According to a statement by HRW, the security forces “entered the clinic and killed a family caregiver and then detained and bound staff and family members accompanying patients”.

“They then separated four people for questioning – the clinic’s director, a lab worker, a guard, and a family caregiver. All except the director were later found dead from gunshots,” it said.

“Attacks on medical facilities challenge the very foundations of the laws of war, and will persist if those responsible go unpunished,” stressed Patricia Gossman, HRW’s associate Asia director.

“It’s imperative for the Afghan government to prosecute the commanders who ordered the killings as well as the soldiers who pulled the trigger,” she added.

On July 11, the Swedish Committee for Afghanistan (SCA), a humanitarian organization that runs the clinic, described the incident as a “shocking violation” of international humanitarian law and said that “such outrageous use of force against civilians and health facilities constitutes a serious violation of applicable international humanitarian law”.

- Suicide bombers target residential areas

The month’s maiden deadly assault causing civilian casualties came from the Taliban in the form of a suicide car bombing, followed by gun fight close to a Ministry of Defense facility in a residential area of the capital Kabul.

On July 1, at least 10 people were killed and more than 50 children were injured in the attack. Later, scores of more school children got injured and two of them lost their lives in a similar attack on July 7 in Ghazni province of the conflict-ridden country.
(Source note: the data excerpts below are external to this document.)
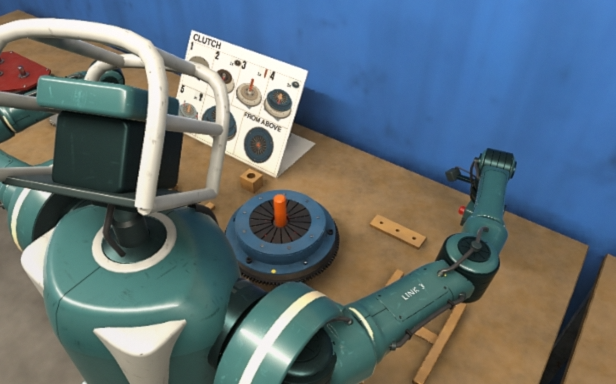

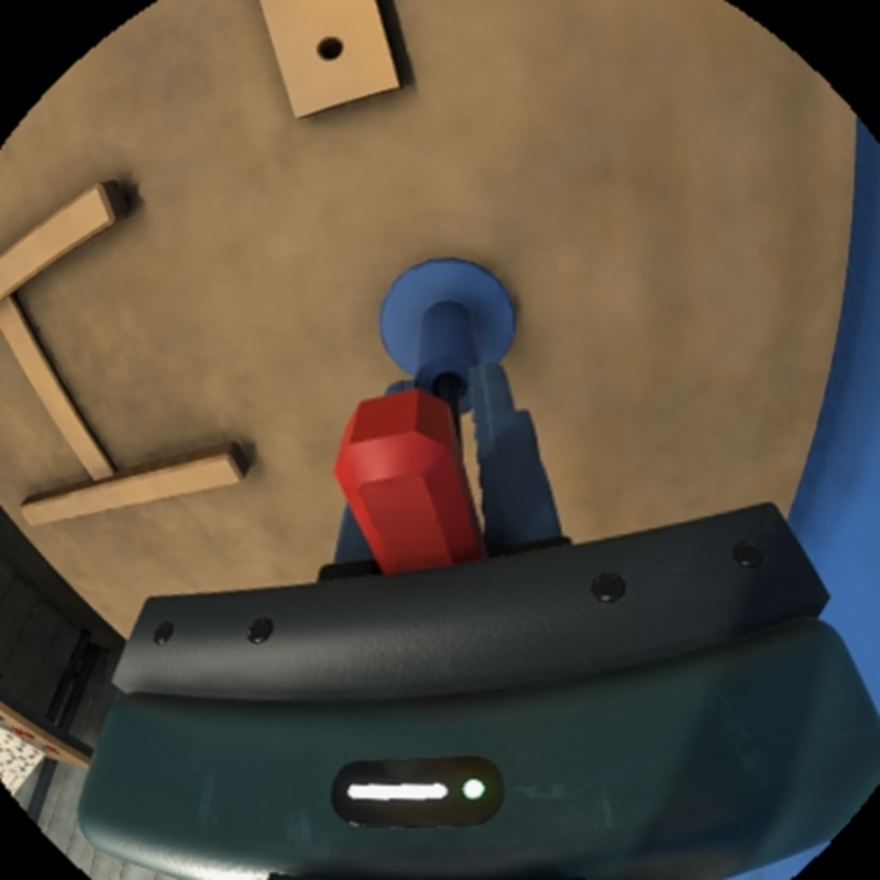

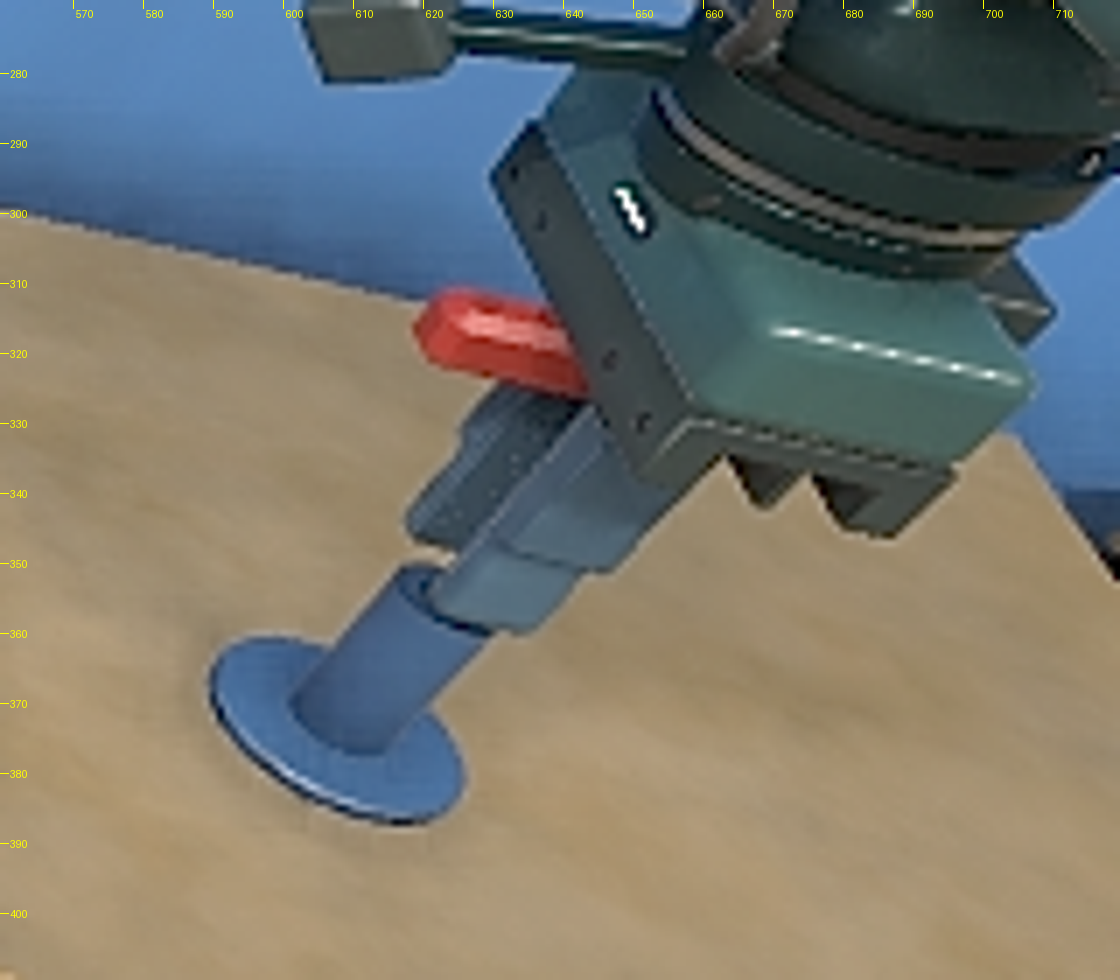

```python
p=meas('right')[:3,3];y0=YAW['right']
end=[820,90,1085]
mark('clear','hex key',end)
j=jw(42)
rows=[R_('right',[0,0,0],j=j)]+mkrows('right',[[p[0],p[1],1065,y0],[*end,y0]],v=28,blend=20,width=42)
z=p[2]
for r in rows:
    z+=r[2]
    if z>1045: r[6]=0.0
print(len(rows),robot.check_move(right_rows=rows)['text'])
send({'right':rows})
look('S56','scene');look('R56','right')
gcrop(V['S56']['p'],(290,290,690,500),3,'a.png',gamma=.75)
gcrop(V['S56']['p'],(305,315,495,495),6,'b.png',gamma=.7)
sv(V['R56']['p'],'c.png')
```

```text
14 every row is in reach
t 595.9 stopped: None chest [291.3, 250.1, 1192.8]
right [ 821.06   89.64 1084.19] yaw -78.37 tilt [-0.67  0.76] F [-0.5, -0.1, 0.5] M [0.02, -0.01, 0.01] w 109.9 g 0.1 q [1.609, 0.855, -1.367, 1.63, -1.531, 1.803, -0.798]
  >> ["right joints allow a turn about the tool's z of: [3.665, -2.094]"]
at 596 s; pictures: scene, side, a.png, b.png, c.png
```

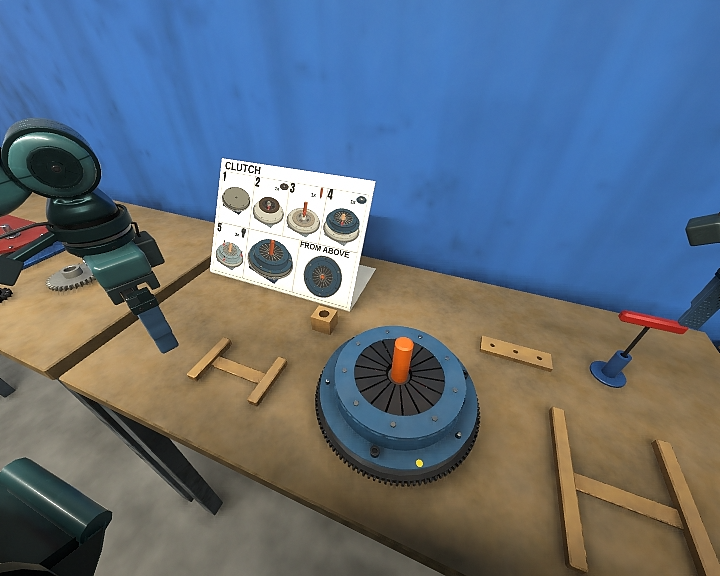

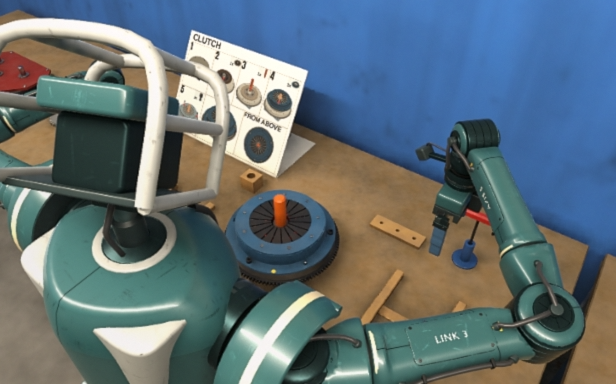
Speaking to Anadolu Agency, Abdullah, a Ghazni resident, said the kids are too frightened to visit schools now.

“On that day [July 07, 2019], I heard the blast close to our home, and moments later saw one of my son returning home terrified. I thought the school was closed half day for security reasons, but upon looking closely I saw my son stained with blood from different parts of his body. He is fine now, but too scared to go back to school,” he said.

Suhail Shaheen, one of the Taliban’s spokesman, told local Tolo News, the attacks that caused harm to the children would be “investigated”.

The UN Assistance Mission in Afghanistan documented a total of 1,773 civilian casualties (581 deaths and 1,192 injured), including 582 child casualties (150 deaths and 432 injured) between January 1 and March 31 this year.

This was the first time since the UNAMA started keeping records that the civilian casualties caused by the pro-government forces surpassed those caused by the Taliban insurgents and other anti-government forces.